How do businesses access FMs in downstream markets? 

There are already many areas where FMs are, or will likely become, incorporated into downstream markets. Downstream businesses can access FMs by:

Creating and developing a FM in-house to support the business' needs and objectives. Whilst this option offers businesses full control over an FM, the technical, costly and time-consuming development process means it is unfeasible for many businesses.

Collaborating with an established third-party FM provider to develop an existing FM. This may allow the business to fine-tune the FM with its own data and, in turn, take ownership over the fine-tuned FM. This would be a cheaper option but still requires businesses to invest money, time and expertise for the FM's development. 

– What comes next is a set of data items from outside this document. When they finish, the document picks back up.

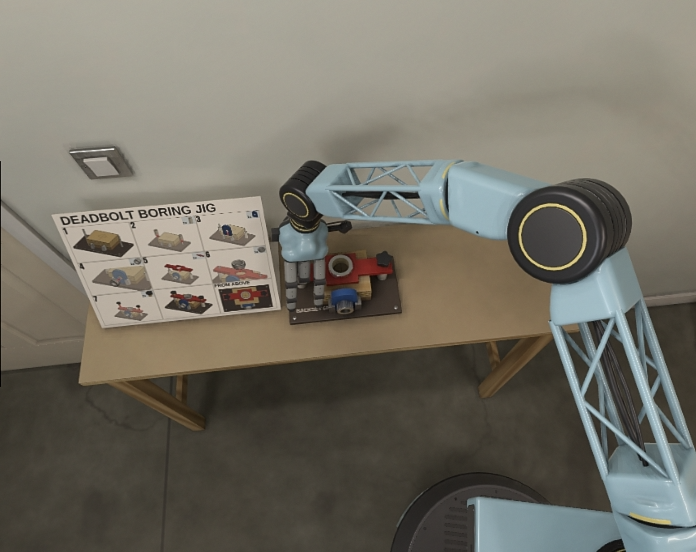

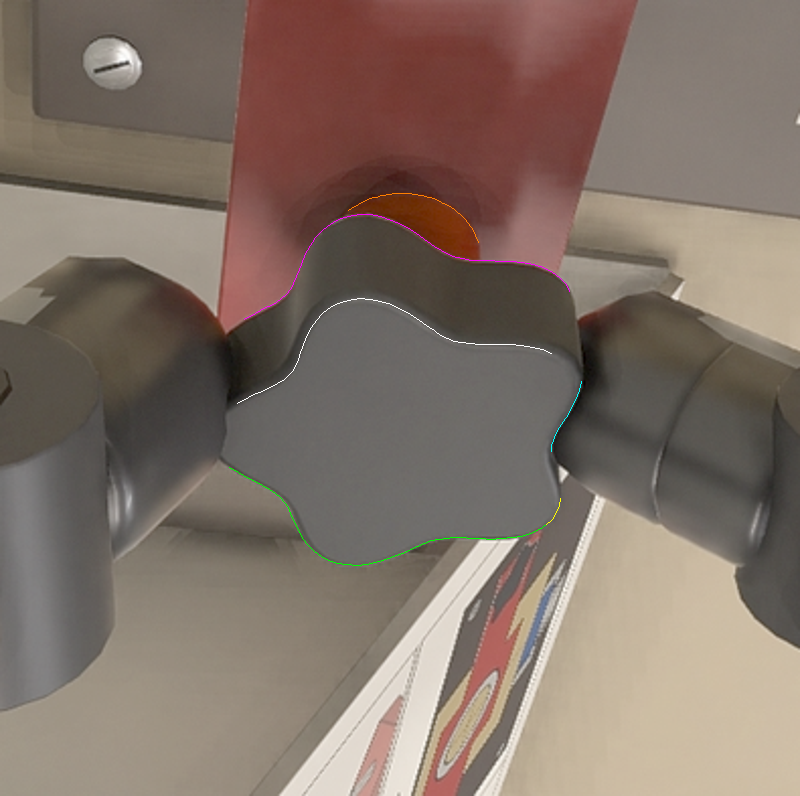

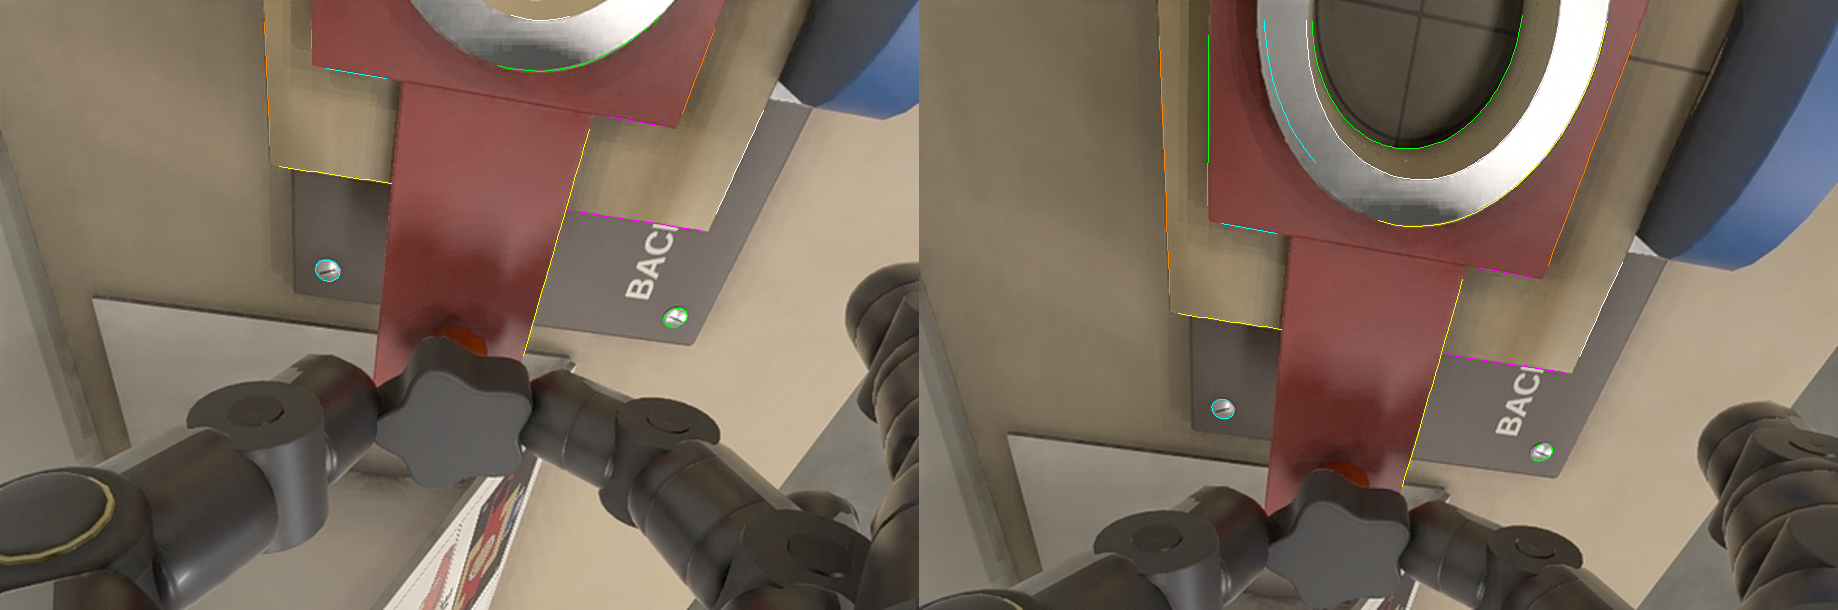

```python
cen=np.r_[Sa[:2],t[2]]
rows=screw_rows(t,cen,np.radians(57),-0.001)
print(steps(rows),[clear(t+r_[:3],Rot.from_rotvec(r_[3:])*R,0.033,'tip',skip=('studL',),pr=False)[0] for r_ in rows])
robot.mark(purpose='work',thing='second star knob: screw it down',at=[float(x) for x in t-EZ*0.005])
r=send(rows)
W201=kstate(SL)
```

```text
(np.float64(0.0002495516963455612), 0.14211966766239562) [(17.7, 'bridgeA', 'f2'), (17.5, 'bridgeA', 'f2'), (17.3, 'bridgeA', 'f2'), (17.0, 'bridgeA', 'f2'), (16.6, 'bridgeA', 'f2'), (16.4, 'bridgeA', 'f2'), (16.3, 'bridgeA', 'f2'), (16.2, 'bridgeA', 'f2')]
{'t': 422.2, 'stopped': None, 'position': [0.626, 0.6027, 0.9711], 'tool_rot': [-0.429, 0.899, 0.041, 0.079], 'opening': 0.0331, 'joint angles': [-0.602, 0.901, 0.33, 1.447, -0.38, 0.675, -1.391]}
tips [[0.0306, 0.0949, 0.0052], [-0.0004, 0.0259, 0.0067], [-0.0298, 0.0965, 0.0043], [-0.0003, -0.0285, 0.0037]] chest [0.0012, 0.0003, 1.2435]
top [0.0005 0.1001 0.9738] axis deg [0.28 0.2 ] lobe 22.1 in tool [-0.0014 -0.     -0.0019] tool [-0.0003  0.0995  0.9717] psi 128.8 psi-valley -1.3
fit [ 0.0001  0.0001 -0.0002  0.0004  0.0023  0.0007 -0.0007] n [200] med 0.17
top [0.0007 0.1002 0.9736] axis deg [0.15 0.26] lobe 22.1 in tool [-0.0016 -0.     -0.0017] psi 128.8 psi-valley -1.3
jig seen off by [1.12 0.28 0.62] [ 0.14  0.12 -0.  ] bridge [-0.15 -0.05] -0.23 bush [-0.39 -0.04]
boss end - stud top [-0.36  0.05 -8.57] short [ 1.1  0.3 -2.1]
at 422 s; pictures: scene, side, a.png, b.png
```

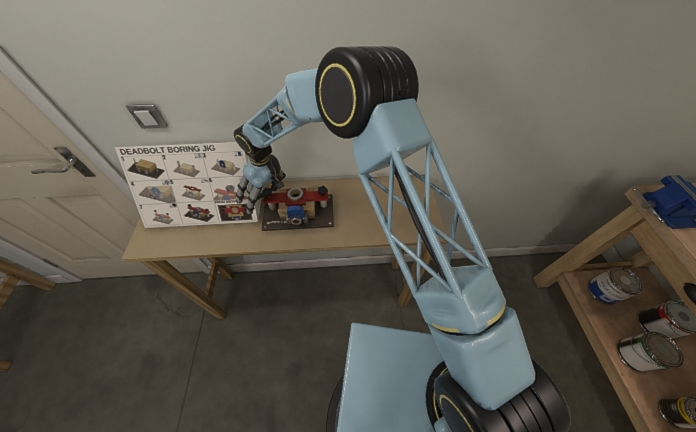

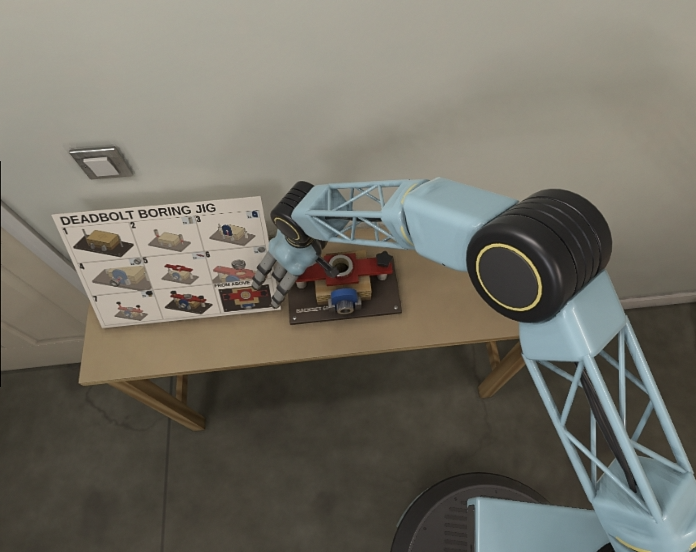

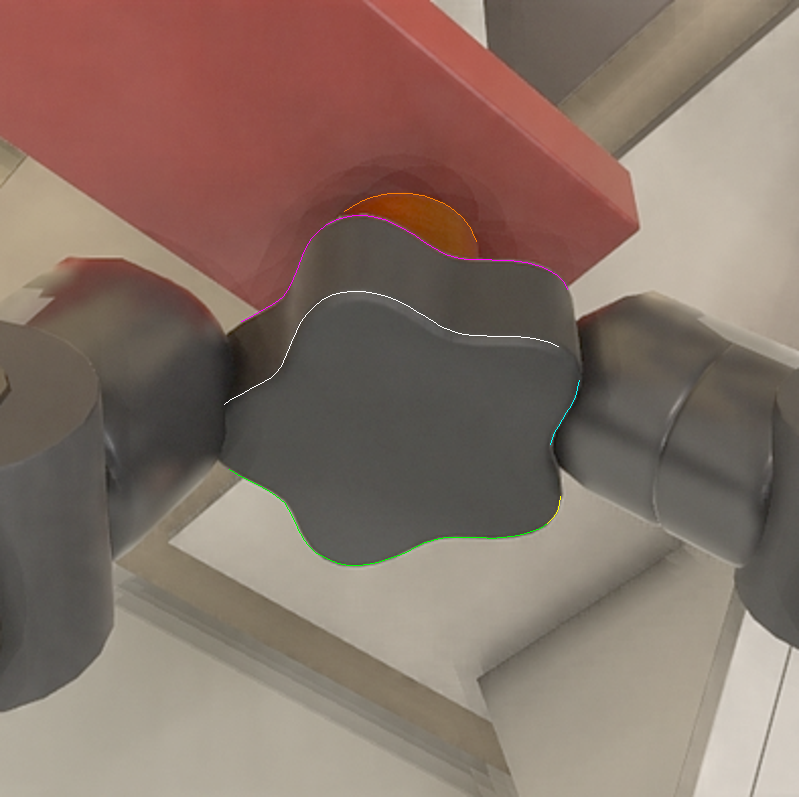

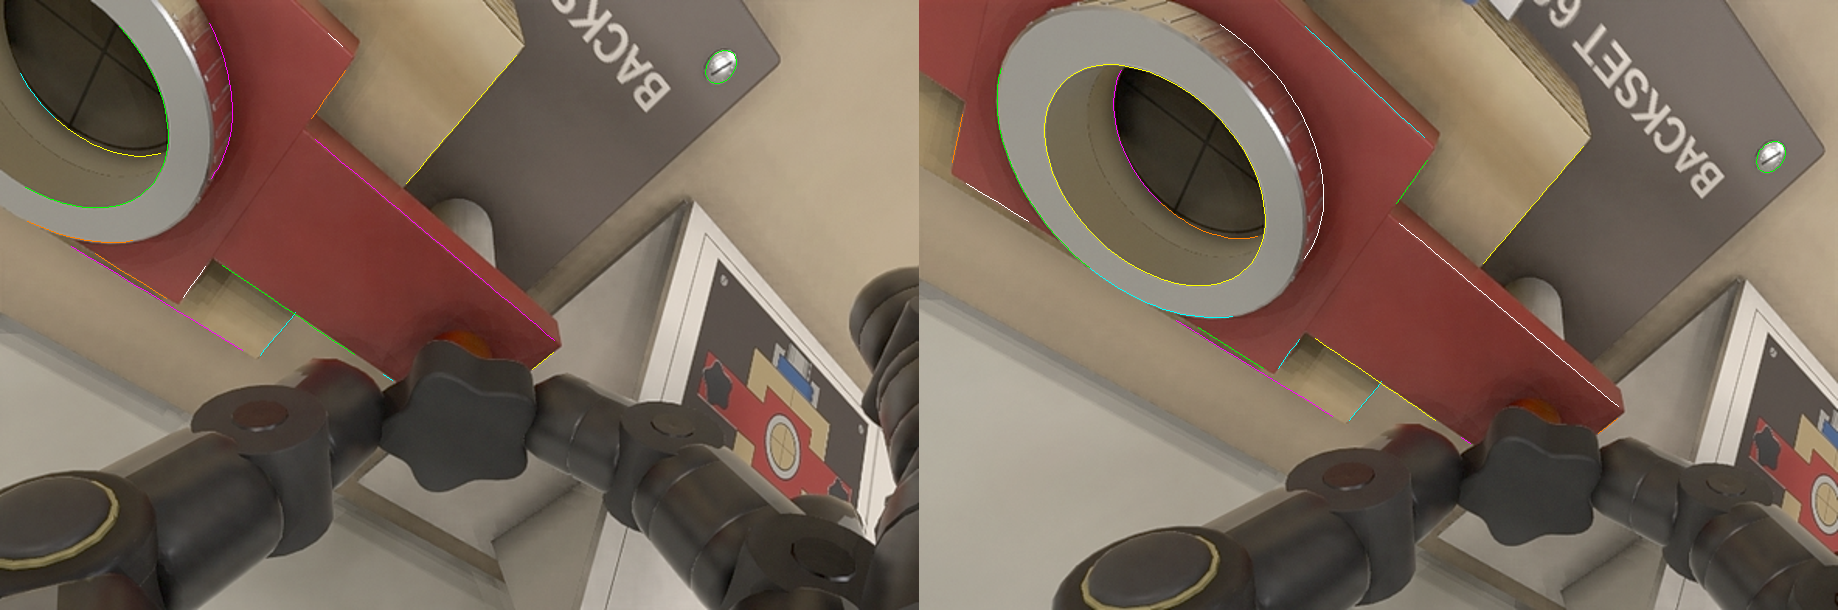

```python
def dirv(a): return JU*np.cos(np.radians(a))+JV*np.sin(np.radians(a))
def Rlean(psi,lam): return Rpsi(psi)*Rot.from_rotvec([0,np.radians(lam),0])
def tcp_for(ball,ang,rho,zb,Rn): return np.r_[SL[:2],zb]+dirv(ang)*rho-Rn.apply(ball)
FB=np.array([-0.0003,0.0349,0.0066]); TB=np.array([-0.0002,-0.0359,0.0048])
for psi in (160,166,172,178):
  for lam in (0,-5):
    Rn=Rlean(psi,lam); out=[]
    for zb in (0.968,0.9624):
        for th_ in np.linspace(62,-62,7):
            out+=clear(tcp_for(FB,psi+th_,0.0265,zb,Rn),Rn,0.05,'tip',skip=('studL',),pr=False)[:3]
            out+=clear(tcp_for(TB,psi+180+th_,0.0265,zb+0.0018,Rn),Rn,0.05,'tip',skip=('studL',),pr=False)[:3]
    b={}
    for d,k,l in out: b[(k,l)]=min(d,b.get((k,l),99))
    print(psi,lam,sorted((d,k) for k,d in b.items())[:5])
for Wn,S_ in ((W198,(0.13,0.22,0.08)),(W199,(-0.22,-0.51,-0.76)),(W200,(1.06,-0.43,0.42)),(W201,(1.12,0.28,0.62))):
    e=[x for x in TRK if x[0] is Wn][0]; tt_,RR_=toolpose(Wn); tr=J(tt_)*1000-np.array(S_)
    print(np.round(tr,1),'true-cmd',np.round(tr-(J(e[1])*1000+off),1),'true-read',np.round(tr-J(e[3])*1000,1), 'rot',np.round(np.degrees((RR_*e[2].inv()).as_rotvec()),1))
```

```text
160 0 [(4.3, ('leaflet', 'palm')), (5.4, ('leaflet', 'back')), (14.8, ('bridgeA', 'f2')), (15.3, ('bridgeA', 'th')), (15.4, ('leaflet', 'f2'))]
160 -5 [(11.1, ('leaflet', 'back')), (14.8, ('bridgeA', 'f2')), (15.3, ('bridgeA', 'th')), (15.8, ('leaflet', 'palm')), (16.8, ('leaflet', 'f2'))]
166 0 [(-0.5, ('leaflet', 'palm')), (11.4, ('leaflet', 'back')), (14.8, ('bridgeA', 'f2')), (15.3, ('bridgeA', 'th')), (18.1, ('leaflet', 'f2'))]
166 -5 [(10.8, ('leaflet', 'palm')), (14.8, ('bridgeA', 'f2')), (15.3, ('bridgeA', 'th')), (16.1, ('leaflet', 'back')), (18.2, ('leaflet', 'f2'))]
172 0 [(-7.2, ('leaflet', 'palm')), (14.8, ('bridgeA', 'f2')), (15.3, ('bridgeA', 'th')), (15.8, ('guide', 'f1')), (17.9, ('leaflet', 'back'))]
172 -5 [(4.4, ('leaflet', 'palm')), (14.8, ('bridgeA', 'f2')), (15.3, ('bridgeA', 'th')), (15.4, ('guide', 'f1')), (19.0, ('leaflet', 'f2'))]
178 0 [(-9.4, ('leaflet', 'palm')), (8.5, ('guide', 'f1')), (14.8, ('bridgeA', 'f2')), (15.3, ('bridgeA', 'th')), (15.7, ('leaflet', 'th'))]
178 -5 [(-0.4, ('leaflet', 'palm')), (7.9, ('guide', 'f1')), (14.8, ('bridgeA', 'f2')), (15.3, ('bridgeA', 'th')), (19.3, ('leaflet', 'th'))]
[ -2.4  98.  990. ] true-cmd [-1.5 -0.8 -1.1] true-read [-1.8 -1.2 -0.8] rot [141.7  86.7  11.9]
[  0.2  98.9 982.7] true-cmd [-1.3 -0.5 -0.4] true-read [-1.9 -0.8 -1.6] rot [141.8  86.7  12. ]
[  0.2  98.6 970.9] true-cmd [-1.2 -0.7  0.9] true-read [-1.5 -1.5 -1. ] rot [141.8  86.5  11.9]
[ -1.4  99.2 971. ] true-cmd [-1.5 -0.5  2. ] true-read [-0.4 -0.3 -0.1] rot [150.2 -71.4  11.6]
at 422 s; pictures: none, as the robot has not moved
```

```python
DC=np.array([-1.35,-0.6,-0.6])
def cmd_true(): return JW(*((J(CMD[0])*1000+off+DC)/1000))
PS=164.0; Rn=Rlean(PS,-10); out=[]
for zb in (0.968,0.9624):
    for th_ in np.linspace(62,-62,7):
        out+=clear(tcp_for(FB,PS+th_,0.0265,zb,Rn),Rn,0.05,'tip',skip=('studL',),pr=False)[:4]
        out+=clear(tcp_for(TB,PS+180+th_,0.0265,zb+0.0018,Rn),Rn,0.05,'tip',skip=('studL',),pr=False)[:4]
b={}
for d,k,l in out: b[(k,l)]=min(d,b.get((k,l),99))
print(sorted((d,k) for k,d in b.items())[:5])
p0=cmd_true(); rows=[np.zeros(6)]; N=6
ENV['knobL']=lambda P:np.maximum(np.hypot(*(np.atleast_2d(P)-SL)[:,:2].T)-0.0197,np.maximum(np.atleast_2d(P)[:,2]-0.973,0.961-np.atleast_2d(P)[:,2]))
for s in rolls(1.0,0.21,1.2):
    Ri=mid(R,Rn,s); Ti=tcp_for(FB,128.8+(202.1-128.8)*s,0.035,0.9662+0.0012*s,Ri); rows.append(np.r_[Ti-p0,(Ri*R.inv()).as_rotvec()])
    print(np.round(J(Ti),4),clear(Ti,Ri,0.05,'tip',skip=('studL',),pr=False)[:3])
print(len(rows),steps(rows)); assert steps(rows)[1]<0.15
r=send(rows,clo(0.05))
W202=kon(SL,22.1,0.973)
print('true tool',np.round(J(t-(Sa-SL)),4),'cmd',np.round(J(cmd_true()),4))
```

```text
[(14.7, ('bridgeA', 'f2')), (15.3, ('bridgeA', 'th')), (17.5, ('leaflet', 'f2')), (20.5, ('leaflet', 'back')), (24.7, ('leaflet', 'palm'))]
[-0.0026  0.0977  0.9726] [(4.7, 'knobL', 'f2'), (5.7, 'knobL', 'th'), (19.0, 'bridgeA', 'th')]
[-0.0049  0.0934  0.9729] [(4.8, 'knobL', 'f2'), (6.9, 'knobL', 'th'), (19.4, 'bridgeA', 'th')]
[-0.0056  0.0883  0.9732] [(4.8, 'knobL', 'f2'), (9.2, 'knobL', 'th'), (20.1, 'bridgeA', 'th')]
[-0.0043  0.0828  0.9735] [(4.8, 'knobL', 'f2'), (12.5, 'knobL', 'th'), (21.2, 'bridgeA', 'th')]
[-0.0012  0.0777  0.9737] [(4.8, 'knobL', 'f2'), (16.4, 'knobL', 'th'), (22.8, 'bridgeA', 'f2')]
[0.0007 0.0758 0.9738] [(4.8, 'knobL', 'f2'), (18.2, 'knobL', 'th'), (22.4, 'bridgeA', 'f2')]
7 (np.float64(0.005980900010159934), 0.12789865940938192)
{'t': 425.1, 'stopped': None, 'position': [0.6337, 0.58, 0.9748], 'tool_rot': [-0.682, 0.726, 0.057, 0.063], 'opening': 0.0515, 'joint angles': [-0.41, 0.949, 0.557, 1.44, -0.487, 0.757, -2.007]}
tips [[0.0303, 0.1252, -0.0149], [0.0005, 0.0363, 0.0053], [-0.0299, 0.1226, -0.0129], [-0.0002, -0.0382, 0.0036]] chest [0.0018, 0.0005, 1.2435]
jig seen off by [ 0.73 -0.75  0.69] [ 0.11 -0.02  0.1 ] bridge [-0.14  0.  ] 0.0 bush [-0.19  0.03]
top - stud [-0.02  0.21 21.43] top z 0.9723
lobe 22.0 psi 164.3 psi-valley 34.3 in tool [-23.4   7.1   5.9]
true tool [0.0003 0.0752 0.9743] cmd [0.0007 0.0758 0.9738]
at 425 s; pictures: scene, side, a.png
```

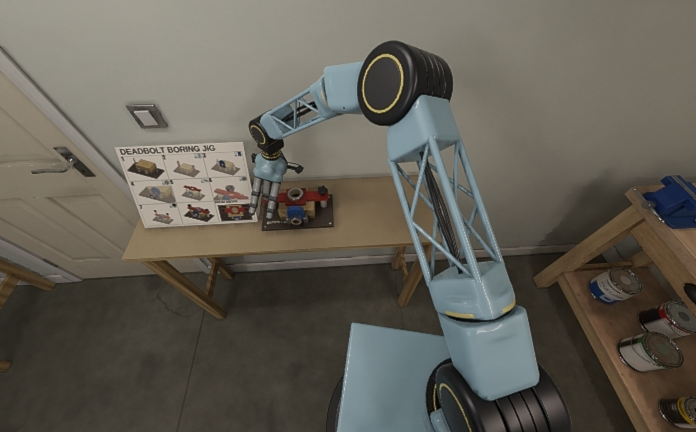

Purchasing application programming interface (API) access to a FM and FM deployment tools owned by a third party. This option is often much cheaper and faster to implement than developing a FM in-house. However, businesses will not have the opportunity to tailor the FM to business needs and will be reliant on a third-party product.

Offering a third-party FM plug-in to enhance services and extend functionality. For example, a business may opt to provide a plug-in which allows users to use FM based service such as ChatGPT. This is a very accessible option for businesses seeking to reap the benefits of incorporating an FM into its products and services without the cost, expertise and time required by other options.


1 This summary contains public sector information licensed under the Open Government Licence v3.0, specifically the Competition & Markets Authority's AI Foundation Models Initial Report dated 18 September 2023.